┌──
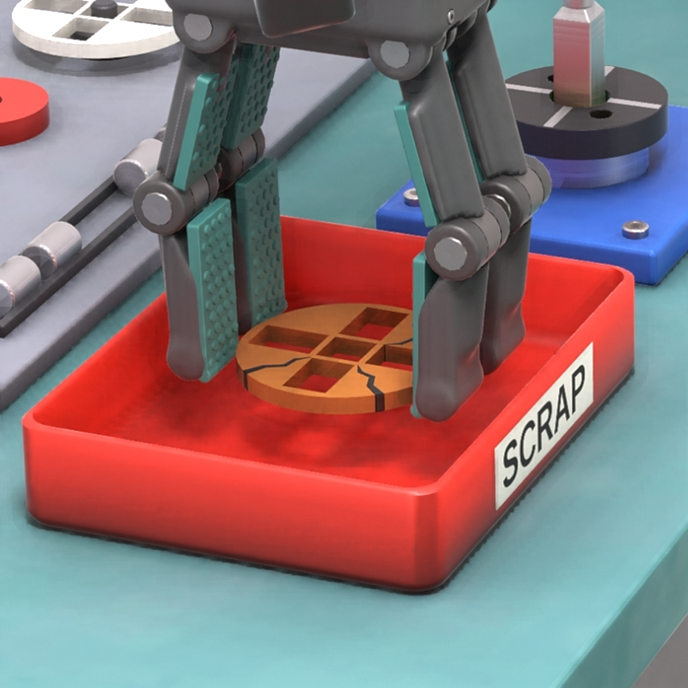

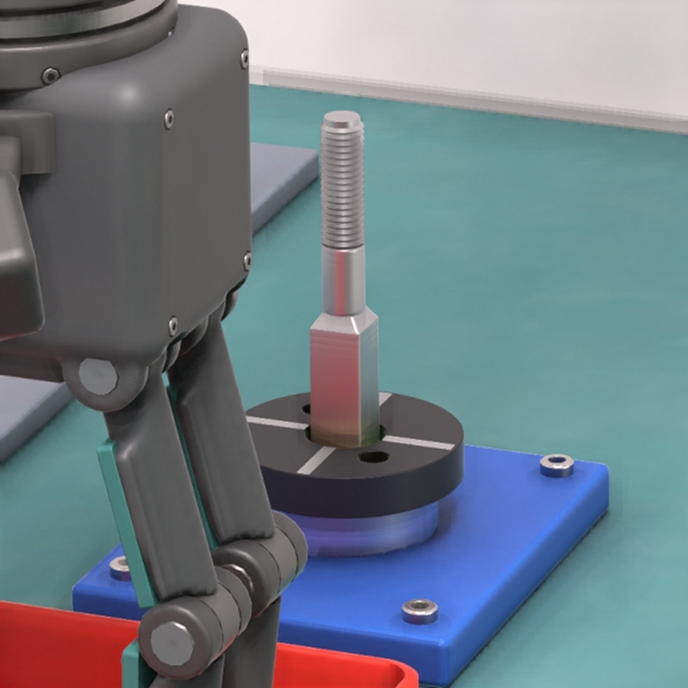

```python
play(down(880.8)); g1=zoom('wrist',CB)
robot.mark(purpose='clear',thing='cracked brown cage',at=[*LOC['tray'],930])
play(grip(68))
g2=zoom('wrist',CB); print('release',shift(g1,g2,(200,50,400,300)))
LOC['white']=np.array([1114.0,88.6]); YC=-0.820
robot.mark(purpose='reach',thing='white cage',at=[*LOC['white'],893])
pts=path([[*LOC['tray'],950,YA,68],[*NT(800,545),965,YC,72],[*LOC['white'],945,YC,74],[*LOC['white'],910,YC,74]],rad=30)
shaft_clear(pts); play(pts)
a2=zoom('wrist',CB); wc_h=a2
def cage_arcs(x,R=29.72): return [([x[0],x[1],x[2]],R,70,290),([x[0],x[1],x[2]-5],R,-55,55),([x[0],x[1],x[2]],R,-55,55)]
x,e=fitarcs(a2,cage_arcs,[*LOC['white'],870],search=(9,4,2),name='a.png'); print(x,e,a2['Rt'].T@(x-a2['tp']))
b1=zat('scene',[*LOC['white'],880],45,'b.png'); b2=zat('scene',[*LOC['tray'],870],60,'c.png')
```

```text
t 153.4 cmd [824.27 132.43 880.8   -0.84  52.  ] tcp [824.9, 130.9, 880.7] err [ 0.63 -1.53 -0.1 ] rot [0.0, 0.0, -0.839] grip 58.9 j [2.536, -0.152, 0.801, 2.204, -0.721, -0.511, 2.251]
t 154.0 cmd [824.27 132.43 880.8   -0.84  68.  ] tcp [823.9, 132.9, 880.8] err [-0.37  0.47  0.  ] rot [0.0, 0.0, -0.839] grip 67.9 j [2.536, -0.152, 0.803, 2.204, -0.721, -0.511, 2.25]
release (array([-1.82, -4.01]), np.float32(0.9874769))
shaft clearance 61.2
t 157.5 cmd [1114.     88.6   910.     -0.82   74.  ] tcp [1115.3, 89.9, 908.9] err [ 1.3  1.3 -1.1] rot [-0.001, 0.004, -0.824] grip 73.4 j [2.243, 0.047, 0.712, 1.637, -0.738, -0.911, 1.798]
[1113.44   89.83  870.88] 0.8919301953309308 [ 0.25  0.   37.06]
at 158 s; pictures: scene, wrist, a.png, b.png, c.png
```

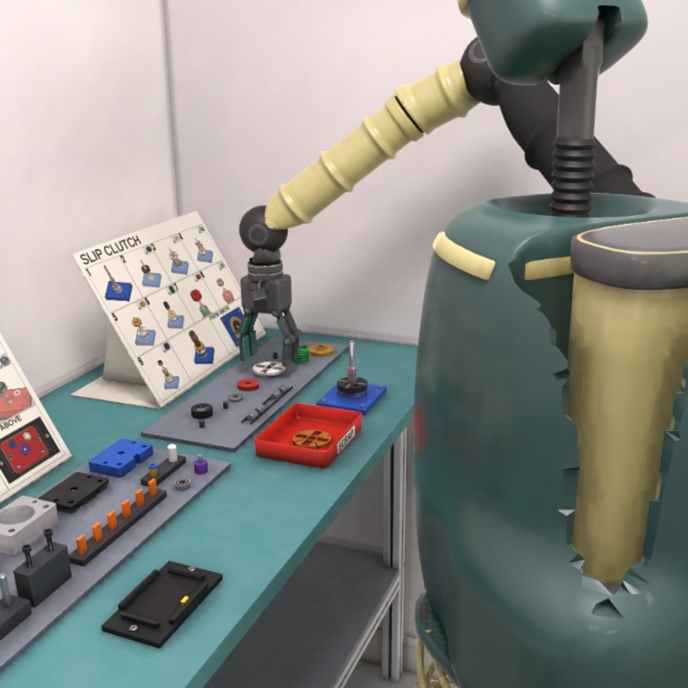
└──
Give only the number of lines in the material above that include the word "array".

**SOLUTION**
2